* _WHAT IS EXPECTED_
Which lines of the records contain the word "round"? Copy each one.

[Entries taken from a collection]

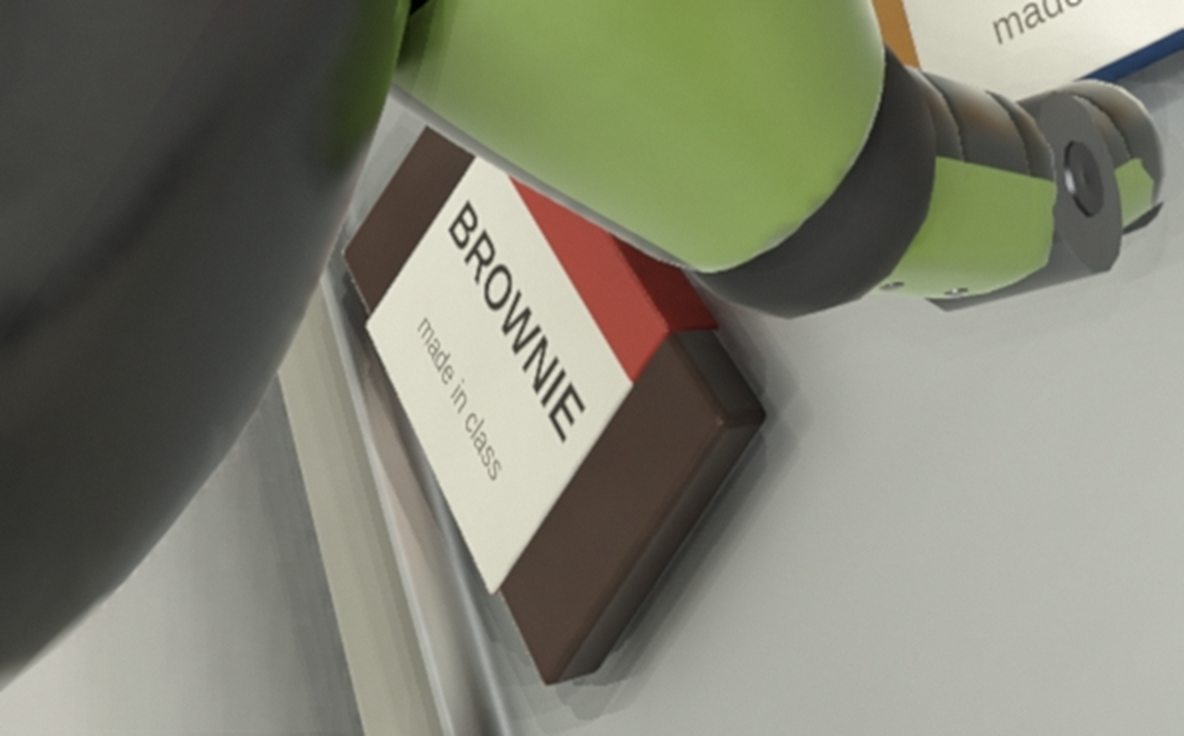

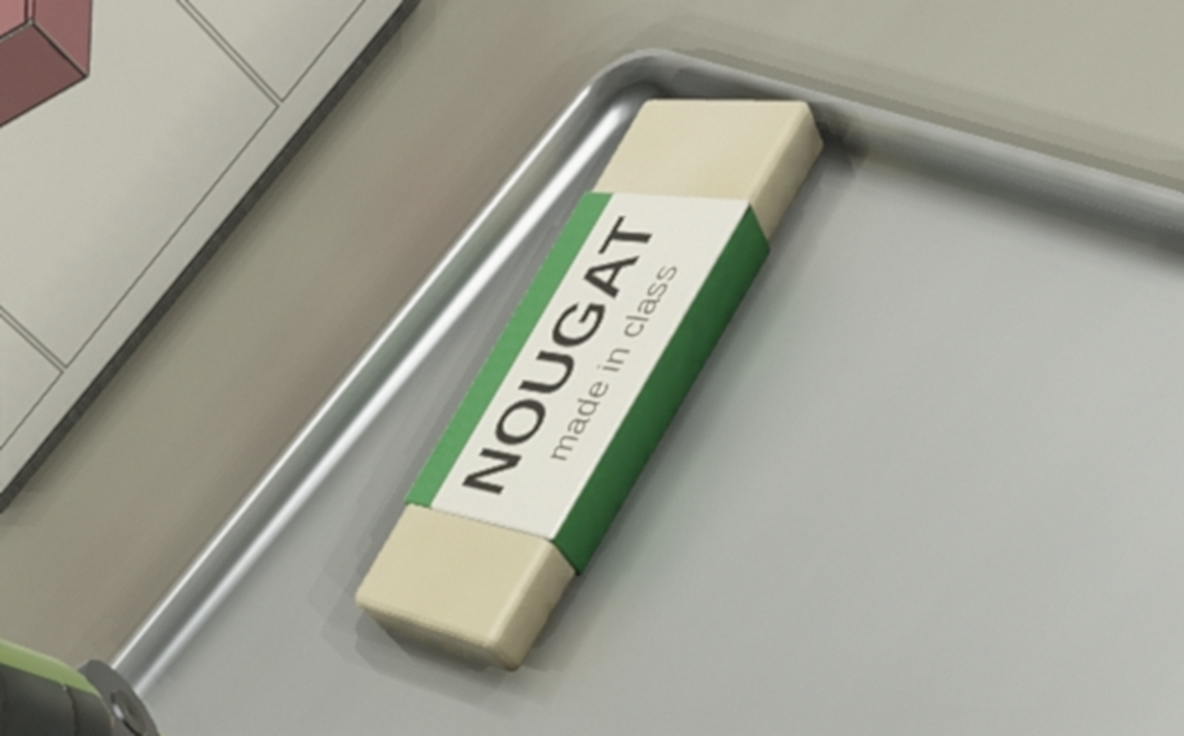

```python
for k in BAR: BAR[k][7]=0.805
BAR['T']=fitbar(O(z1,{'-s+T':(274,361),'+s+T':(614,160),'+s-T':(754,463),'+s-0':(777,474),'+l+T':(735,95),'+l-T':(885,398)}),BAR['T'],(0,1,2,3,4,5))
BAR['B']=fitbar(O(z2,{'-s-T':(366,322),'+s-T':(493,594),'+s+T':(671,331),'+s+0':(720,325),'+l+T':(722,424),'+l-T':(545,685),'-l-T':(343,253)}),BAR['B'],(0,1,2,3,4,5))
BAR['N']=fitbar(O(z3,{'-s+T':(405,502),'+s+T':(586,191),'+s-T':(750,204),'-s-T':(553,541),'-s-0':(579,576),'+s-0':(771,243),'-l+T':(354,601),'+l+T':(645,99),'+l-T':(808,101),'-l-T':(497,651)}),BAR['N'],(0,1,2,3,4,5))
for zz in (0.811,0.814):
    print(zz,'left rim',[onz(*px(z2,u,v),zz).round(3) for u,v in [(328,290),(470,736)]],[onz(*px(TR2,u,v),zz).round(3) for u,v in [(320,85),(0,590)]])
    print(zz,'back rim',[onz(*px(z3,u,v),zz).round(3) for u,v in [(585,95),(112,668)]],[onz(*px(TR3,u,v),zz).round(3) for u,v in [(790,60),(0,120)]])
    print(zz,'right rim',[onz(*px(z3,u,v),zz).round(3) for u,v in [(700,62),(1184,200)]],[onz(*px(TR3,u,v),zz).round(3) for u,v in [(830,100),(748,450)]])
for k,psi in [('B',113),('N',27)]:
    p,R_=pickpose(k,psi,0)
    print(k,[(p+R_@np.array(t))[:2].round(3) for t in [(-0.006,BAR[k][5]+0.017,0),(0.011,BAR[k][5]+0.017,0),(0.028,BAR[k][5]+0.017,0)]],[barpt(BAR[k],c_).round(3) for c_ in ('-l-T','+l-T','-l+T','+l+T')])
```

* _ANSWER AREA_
    print(zz,'left rim',[onz(*px(z2,u,v),zz).round(3) for u,v in [(328,290),(470,736)]],[onz(*px(TR2,u,v),zz).round(3) for u,v in [(320,85),(0,590)]])
    print(zz,'back rim',[onz(*px(z3,u,v),zz).round(3) for u,v in [(585,95),(112,668)]],[onz(*px(TR3,u,v),zz).round(3) for u,v in [(790,60),(0,120)]])
    print(zz,'right rim',[onz(*px(z3,u,v),zz).round(3) for u,v in [(700,62),(1184,200)]],[onz(*px(TR3,u,v),zz).round(3) for u,v in [(830,100),(748,450)]])
    print(k,[(p+R_@np.array(t))[:2].round(3) for t in [(-0.006,BAR[k][5]+0.017,0),(0.011,BAR[k][5]+0.017,0),(0.028,BAR[k][5]+0.017,0)]],[barpt(BAR[k],c_).round(3) for c_ in ('-l-T','+l-T','-l+T','+l+T')])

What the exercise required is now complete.